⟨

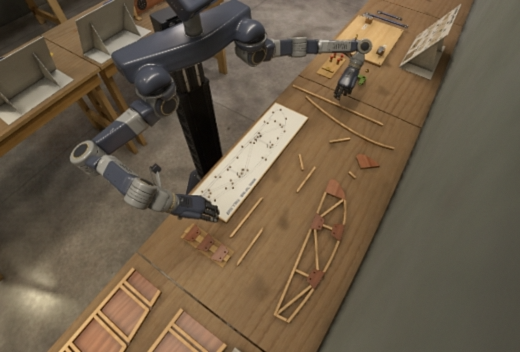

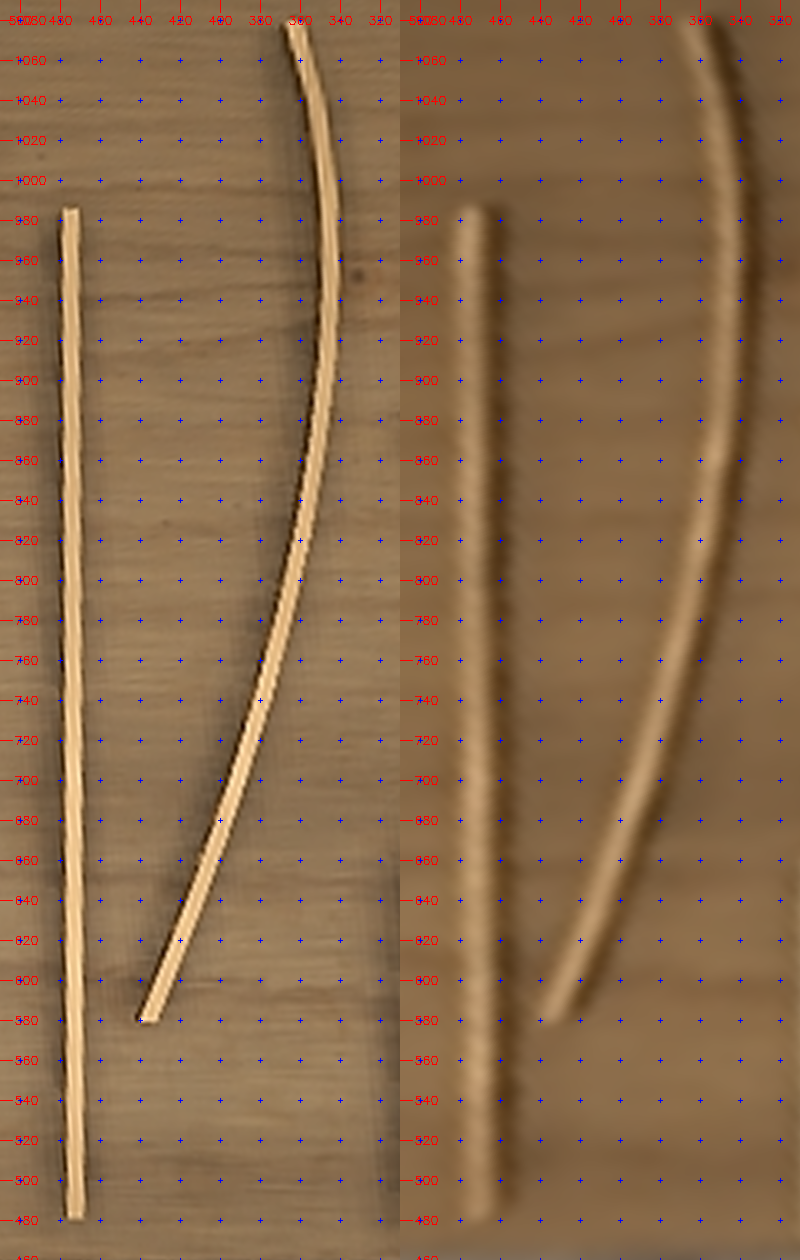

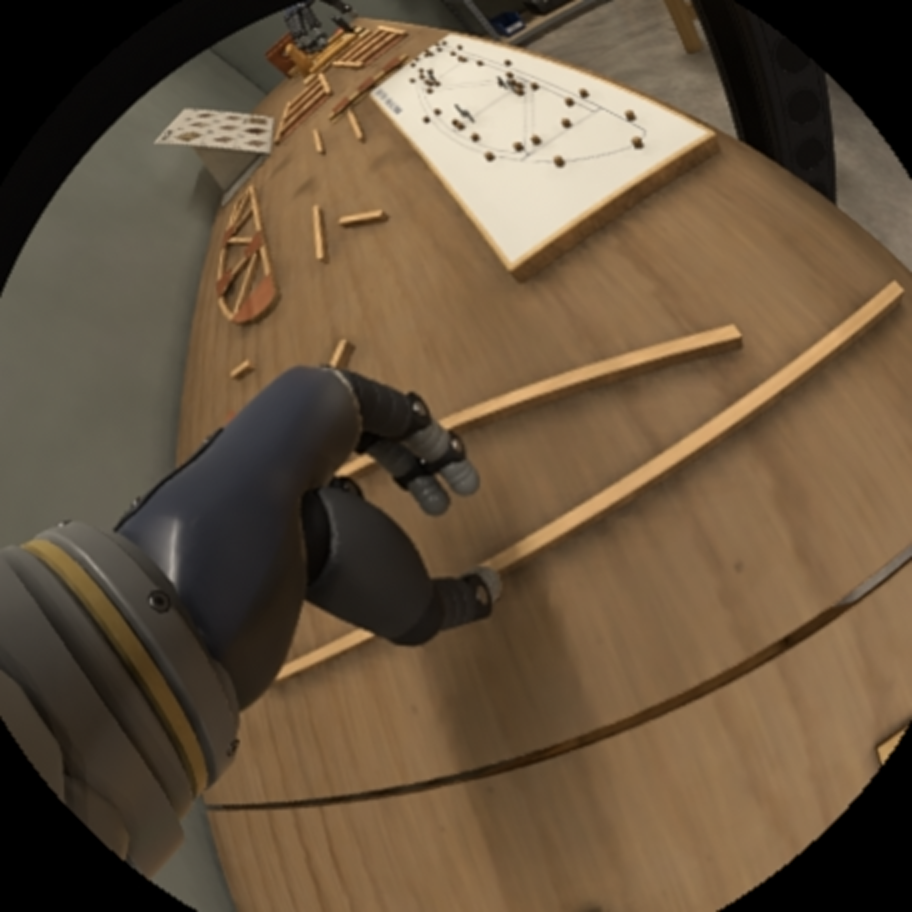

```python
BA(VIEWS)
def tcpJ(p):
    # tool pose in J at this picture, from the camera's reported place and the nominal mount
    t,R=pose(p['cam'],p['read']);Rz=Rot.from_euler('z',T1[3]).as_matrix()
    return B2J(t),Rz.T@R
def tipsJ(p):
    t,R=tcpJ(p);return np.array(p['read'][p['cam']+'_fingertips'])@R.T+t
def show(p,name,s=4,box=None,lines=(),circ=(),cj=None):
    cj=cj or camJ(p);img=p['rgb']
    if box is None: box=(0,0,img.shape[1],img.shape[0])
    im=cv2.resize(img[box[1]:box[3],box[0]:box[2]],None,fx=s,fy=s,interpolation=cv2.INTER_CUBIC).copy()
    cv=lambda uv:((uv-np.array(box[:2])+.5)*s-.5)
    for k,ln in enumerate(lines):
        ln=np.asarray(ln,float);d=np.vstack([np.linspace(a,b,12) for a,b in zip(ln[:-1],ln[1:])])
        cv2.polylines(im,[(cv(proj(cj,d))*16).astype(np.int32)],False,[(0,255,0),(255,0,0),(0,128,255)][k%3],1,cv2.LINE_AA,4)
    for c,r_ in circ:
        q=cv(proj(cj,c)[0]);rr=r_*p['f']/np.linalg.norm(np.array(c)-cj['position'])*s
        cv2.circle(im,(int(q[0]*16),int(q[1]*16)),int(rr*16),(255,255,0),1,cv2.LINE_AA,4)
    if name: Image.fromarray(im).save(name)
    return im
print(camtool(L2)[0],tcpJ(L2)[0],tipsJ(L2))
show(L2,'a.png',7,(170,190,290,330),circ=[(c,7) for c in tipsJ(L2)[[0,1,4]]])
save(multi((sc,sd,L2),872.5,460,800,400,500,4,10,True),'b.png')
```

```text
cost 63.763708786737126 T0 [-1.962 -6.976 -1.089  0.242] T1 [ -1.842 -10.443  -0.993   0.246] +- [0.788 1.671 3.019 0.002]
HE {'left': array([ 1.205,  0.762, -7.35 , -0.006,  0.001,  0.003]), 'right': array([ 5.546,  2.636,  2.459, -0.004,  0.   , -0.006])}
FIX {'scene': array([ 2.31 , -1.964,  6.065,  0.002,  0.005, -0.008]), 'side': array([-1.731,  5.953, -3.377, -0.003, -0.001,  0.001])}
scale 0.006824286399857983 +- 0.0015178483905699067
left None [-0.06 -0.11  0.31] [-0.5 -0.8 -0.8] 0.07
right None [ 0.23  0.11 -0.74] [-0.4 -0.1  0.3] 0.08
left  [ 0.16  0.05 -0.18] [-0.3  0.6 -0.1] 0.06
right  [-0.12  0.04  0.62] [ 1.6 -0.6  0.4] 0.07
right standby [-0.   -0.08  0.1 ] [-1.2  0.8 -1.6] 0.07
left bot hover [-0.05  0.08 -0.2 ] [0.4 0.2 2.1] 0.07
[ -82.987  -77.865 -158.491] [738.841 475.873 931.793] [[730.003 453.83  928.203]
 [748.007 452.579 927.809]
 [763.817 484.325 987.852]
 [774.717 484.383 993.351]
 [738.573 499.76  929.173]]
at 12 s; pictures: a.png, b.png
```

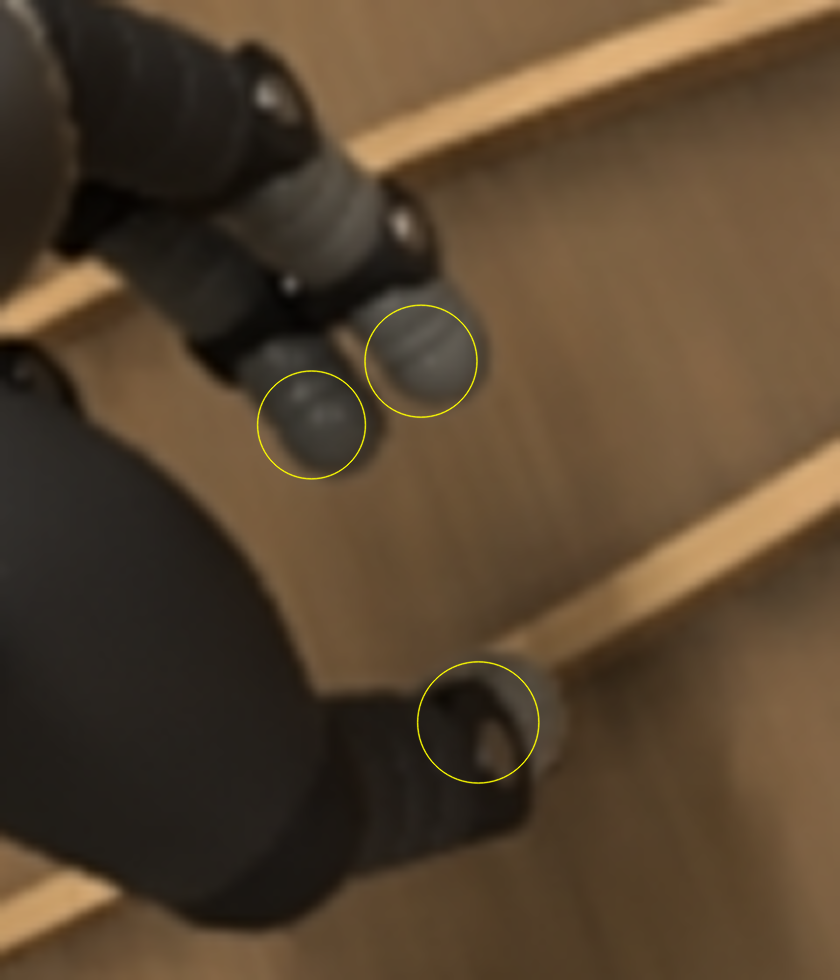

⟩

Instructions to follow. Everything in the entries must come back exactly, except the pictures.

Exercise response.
```python
BA(VIEWS)
def tcpJ(p):
    # tool pose in J at this picture, from the camera's reported place and the nominal mount
    t,R=pose(p['cam'],p['read']);Rz=Rot.from_euler('z',T1[3]).as_matrix()
    return B2J(t),Rz.T@R
def tipsJ(p):
    t,R=tcpJ(p);return np.array(p['read'][p['cam']+'_fingertips'])@R.T+t
def show(p,name,s=4,box=None,lines=(),circ=(),cj=None):
    cj=cj or camJ(p);img=p['rgb']
    if box is None: box=(0,0,img.shape[1],img.shape[0])
    im=cv2.resize(img[box[1]:box[3],box[0]:box[2]],None,fx=s,fy=s,interpolation=cv2.INTER_CUBIC).copy()
    cv=lambda uv:((uv-np.array(box[:2])+.5)*s-.5)
    for k,ln in enumerate(lines):
        ln=np.asarray(ln,float);d=np.vstack([np.linspace(a,b,12) for a,b in zip(ln[:-1],ln[1:])])
        cv2.polylines(im,[(cv(proj(cj,d))*16).astype(np.int32)],False,[(0,255,0),(255,0,0),(0,128,255)][k%3],1,cv2.LINE_AA,4)
    for c,r_ in circ:
        q=cv(proj(cj,c)[0]);rr=r_*p['f']/np.linalg.norm(np.array(c)-cj['position'])*s
        cv2.circle(im,(int(q[0]*16),int(q[1]*16)),int(rr*16),(255,255,0),1,cv2.LINE_AA,4)
    if name: Image.fromarray(im).save(name)
    return im
print(camtool(L2)[0],tcpJ(L2)[0],tipsJ(L2))
show(L2,'a.png',7,(170,190,290,330),circ=[(c,7) for c in tipsJ(L2)[[0,1,4]]])
save(multi((sc,sd,L2),872.5,460,800,400,500,4,10,True),'b.png')
```

```text
cost 63.763708786737126 T0 [-1.962 -6.976 -1.089  0.242] T1 [ -1.842 -10.443  -0.993   0.246] +- [0.788 1.671 3.019 0.002]
HE {'left': array([ 1.205,  0.762, -7.35 , -0.006,  0.001,  0.003]), 'right': array([ 5.546,  2.636,  2.459, -0.004,  0.   , -0.006])}
FIX {'scene': array([ 2.31 , -1.964,  6.065,  0.002,  0.005, -0.008]), 'side': array([-1.731,  5.953, -3.377, -0.003, -0.001,  0.001])}
scale 0.006824286399857983 +- 0.0015178483905699067
left None [-0.06 -0.11  0.31] [-0.5 -0.8 -0.8] 0.07
right None [ 0.23  0.11 -0.74] [-0.4 -0.1  0.3] 0.08
left  [ 0.16  0.05 -0.18] [-0.3  0.6 -0.1] 0.06
right  [-0.12  0.04  0.62] [ 1.6 -0.6  0.4] 0.07
right standby [-0.   -0.08  0.1 ] [-1.2  0.8 -1.6] 0.07
left bot hover [-0.05  0.08 -0.2 ] [0.4 0.2 2.1] 0.07
[ -82.987  -77.865 -158.491] [738.841 475.873 931.793] [[730.003 453.83  928.203]
 [748.007 452.579 927.809]
 [763.817 484.325 987.852]
 [774.717 484.383 993.351]
 [738.573 499.76  929.173]]
at 12 s; pictures: a.png, b.png
```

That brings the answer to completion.